Generally, before being operated on, patients will be given informal information by the healthcare providers involved in the care of the patients (doctors, nurses, ward clerks, or healthcare assistants). This information can also be provided formally in different formats including written information, formal lectures, or audio-visual recorded information.

Objectives: 

To compare the benefits and harms of formal preoperative patient education for patients undergoing laparoscopic cholecystectomy.

Search strategy: 

We searched the Cochrane Central Register of Controlled Trials (CENTRAL) (Issue 2, 2013), MEDLINE, EMBASE, and Science Citation Index Expanded to March 2013.

Selection criteria: 

We included only randomised clinical trials irrespective of language and publication status.

Data collection and analysis: 

Two review authors independently extracted the data. We planned to calculate the risk ratio with 95% confidence intervals (CI) for dichotomous outcomes, and mean difference (MD) or standardised mean difference (SMD) with 95% CI for continuous outcomes based on intention-to-treat analyses when data were available.

Main results: 

A total of 431 participants undergoing elective laparoscopic cholecystectomy were randomised to formal patient education (215 participants) versus standard care (216 participants) in four trials. The patient education included verbal education, multimedia DVD programme, computer-based multimedia programme, and PowerPoint presentation in the four trials. All the trials were of high risk of bias. One trial including 212 patients reported mortality. There was no mortality in either group in this trial. None of the trials reported surgery-related morbidity, quality of life, proportion of patients discharged as day-procedure laparoscopic cholecystectomy, the length of hospital stay, return to work, or the number of unplanned visits to the doctor.

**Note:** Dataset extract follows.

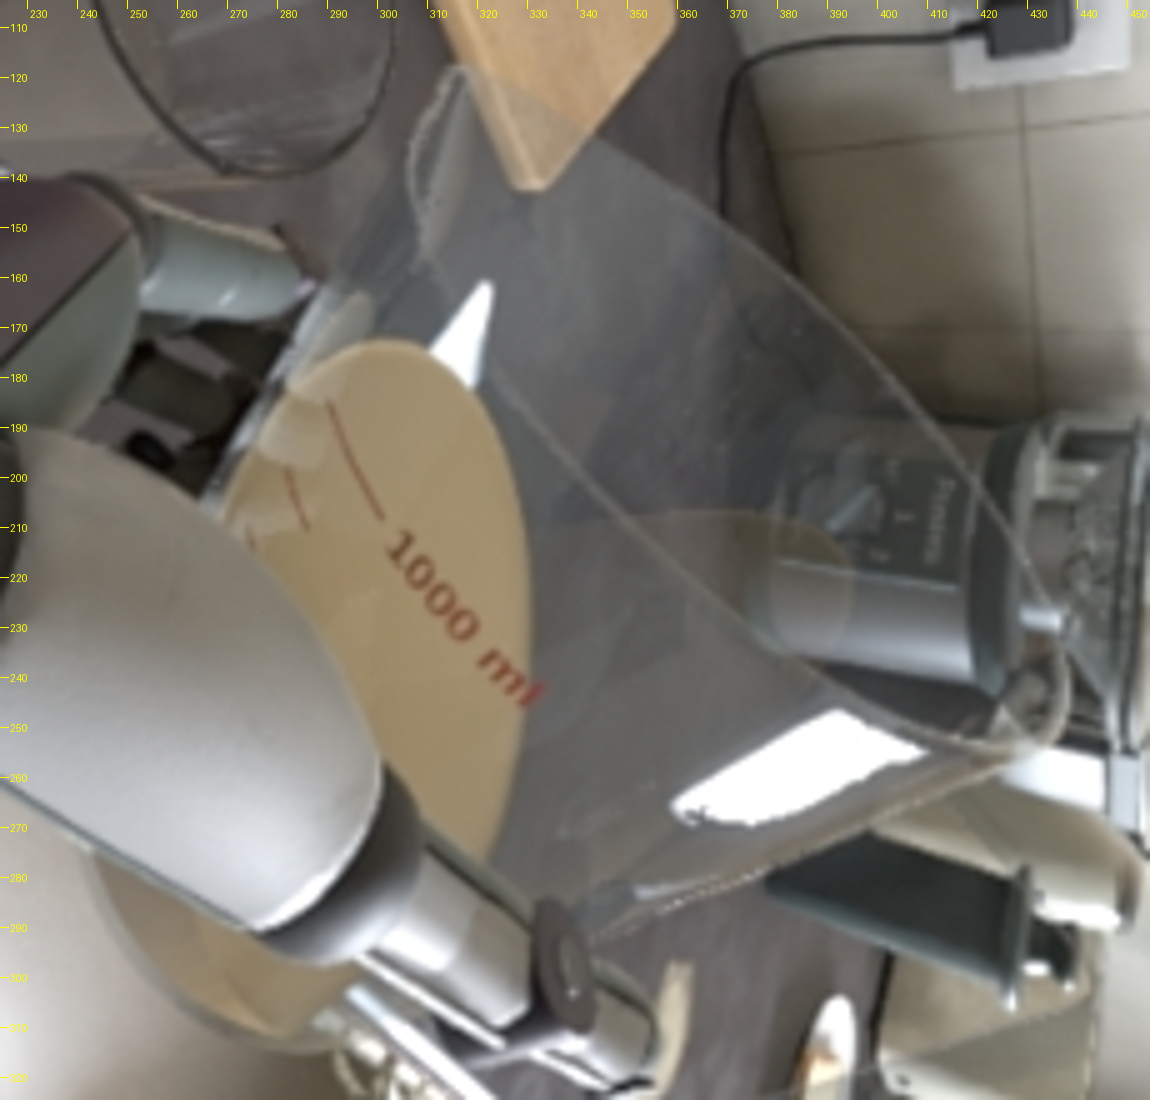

There were insufficient details to calculate the mean difference and 95% CI for the difference in pain scores at 9 to 24 hours (1 trial; 93 patients); and we did not identify clear evidence of an effect on patient knowledge (3 trials; 338 participants; SMD 0.19; 95% CI -0.02 to 0.41; very low quality evidence), patient satisfaction (2 trials; 305 patients; SMD 0.48; 95% CI -0.42 to 1.37; very low quality evidence), or patient anxiety (1 trial; 76 participants; SMD -0.37; 95% CI -0.82 to 0.09; very low quality evidence) between the two groups.

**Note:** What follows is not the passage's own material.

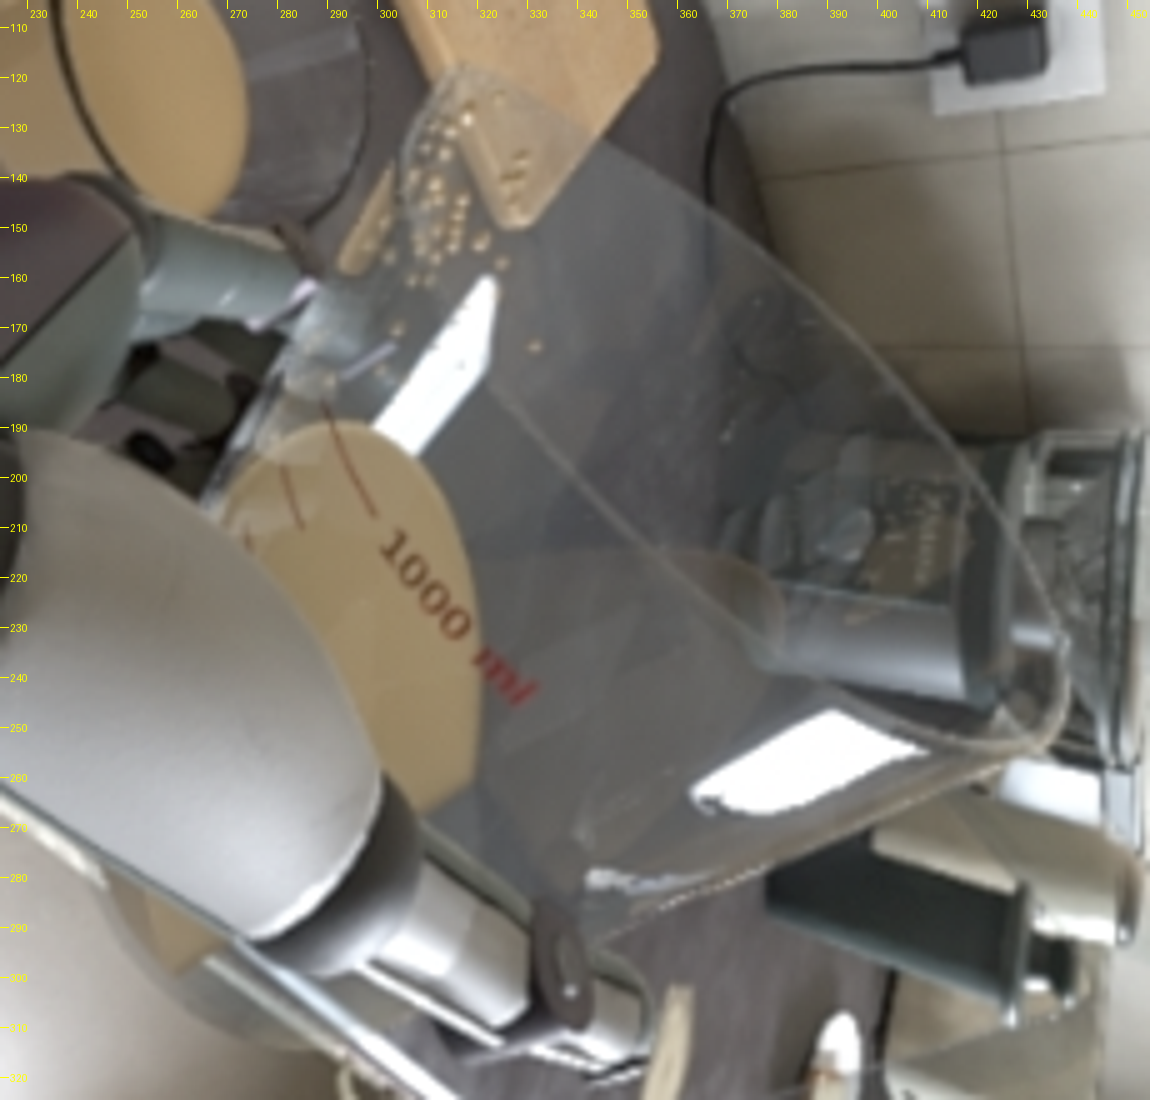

A total of 173 participants undergoing elective laparoscopic cholecystectomy were randomised to electronic consent with repeat-back (patients repeating back the information provided) (92 participants) versus electronic consent without repeat-back (81 participants) in one trial of high risk of bias. The only outcome reported in this trial was patient knowledge. The effect on patient knowledge between the patient education with repeat-back versus patient education without repeat-back groups was imprecise and based on 1 trial of 173 participants; SMD 0.07; 95% CI -0.22 to 0.37; very low quality evidence).